I feel so fortunate that I have my adopted son D and he is a treasure and a jewel, a son and also a friend. I feel that God has blessed me beyond measure.
I’m glad that you are able to set some boundaries for your daughter (for your sake as well as hers) and that she is responding positively to them. While “borderline personality disorder” does NOT mean “on the border of” and it is very difficult to treat, some people with this diagnosis do manage to live reasonably “okay” lives. I hope and pray that your daughter is one of them.

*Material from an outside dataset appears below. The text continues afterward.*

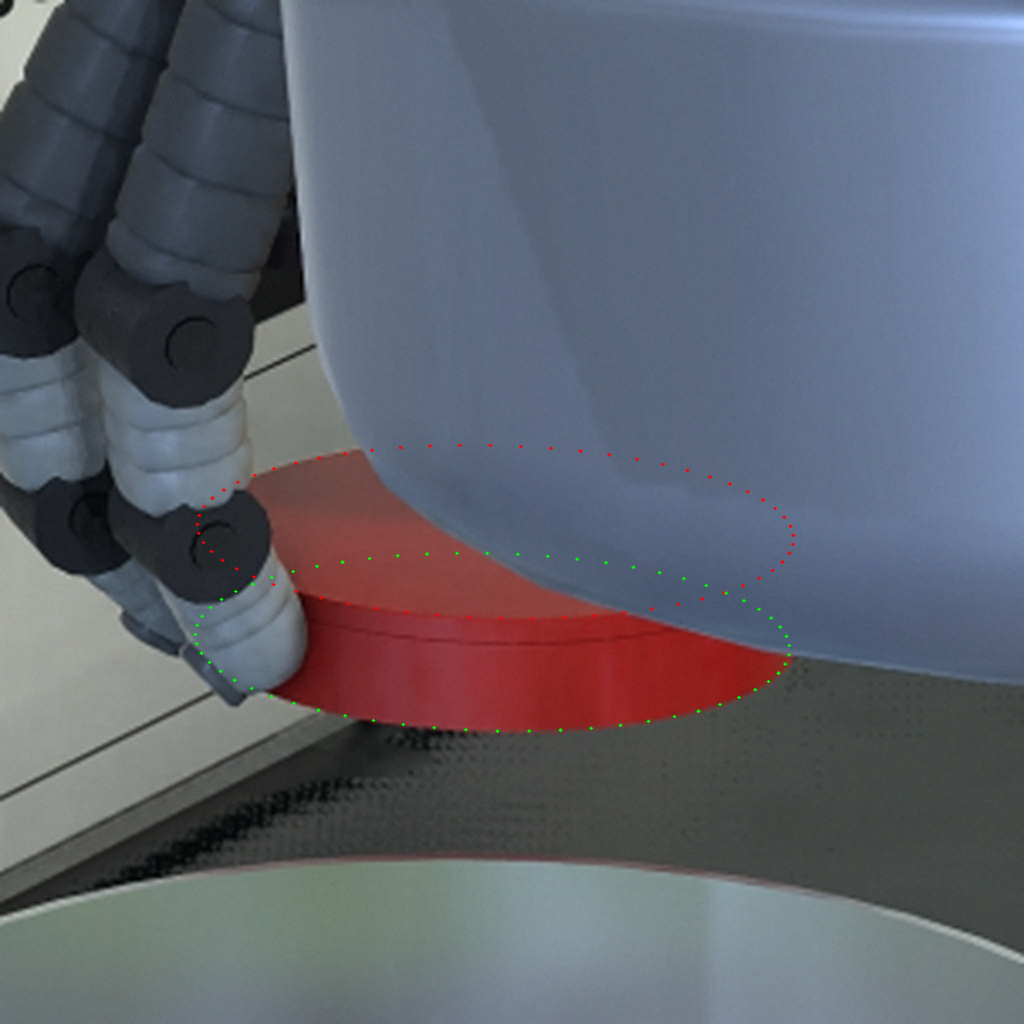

Yes, Viktor Frankl’s book was a big turning point for me. At first when I read it I thought “my God, how can I whine about my own pain when this man had so much worse things happen” and then where he talked about pain being like a “gas” and that it filled the container totally…so a “little” pain is the same as a “big” pain…and I thought how a baby dropping his passie is in 100% pain…while we know that he is not ruined forever, the baby doesn’t know this and so he cries in total pain. So the pain experienced by anyone is total, and we must not be ashamed that our wounds are not as “big” or as “bad” as someone else’s
I am glad that you were able to tell your story. It seems that it does help us to do that. I know it has with me. To have my pain and loss validated was important, but I also am learning to validate myself, so that if no one in the world believes me, it is still MY TRUTH.
God bless, and thanks for sharing with us.